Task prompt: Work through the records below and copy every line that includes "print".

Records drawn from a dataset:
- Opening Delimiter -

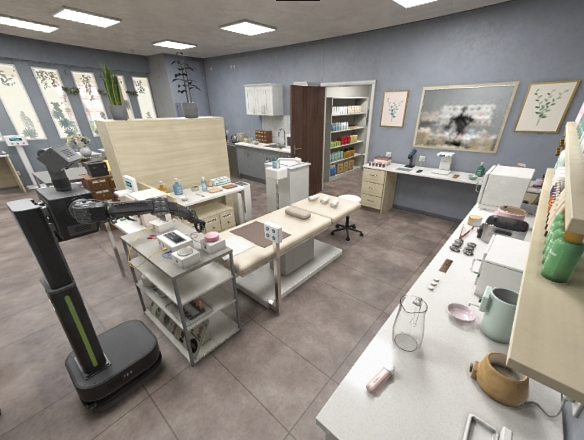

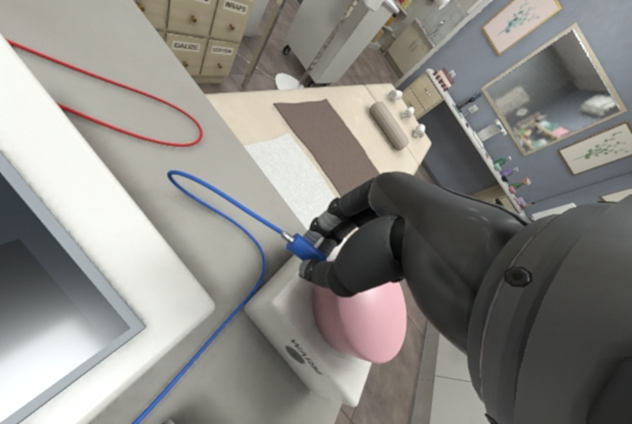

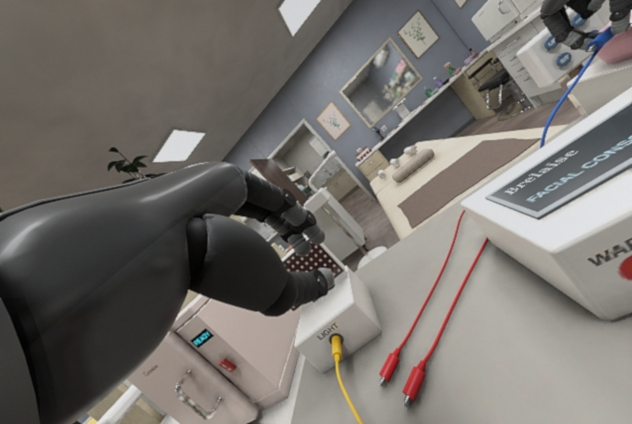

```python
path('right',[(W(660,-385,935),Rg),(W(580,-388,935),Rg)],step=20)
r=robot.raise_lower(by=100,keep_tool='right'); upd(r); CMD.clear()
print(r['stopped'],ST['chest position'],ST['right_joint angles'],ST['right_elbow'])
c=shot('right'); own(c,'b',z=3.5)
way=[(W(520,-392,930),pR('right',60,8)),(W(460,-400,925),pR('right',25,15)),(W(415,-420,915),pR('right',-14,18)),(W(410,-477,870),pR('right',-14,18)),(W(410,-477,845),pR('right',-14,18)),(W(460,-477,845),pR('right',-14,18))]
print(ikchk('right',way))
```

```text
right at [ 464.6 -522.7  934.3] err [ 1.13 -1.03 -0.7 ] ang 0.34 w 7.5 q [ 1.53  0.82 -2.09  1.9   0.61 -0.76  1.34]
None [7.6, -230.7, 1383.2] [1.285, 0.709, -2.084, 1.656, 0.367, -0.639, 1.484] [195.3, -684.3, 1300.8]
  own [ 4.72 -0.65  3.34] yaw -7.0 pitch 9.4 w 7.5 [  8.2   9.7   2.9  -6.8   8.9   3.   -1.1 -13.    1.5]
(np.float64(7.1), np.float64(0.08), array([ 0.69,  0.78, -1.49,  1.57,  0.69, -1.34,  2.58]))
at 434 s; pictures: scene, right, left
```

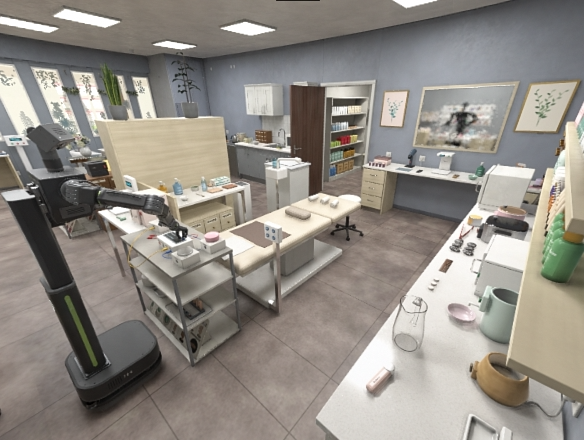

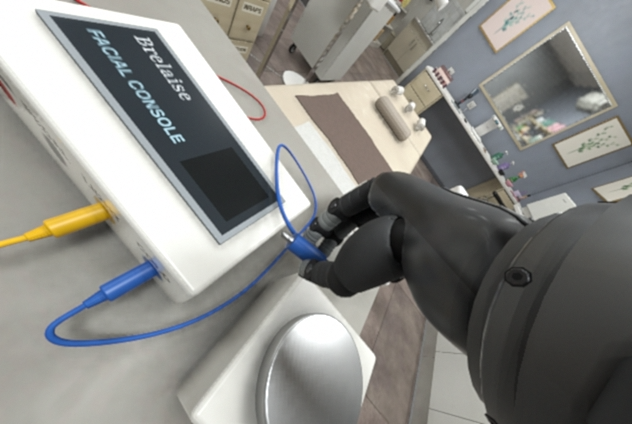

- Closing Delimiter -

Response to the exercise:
print(r['stopped'],ST['chest position'],ST['right_joint angles'],ST['right_elbow'])
print(ikchk('right',way))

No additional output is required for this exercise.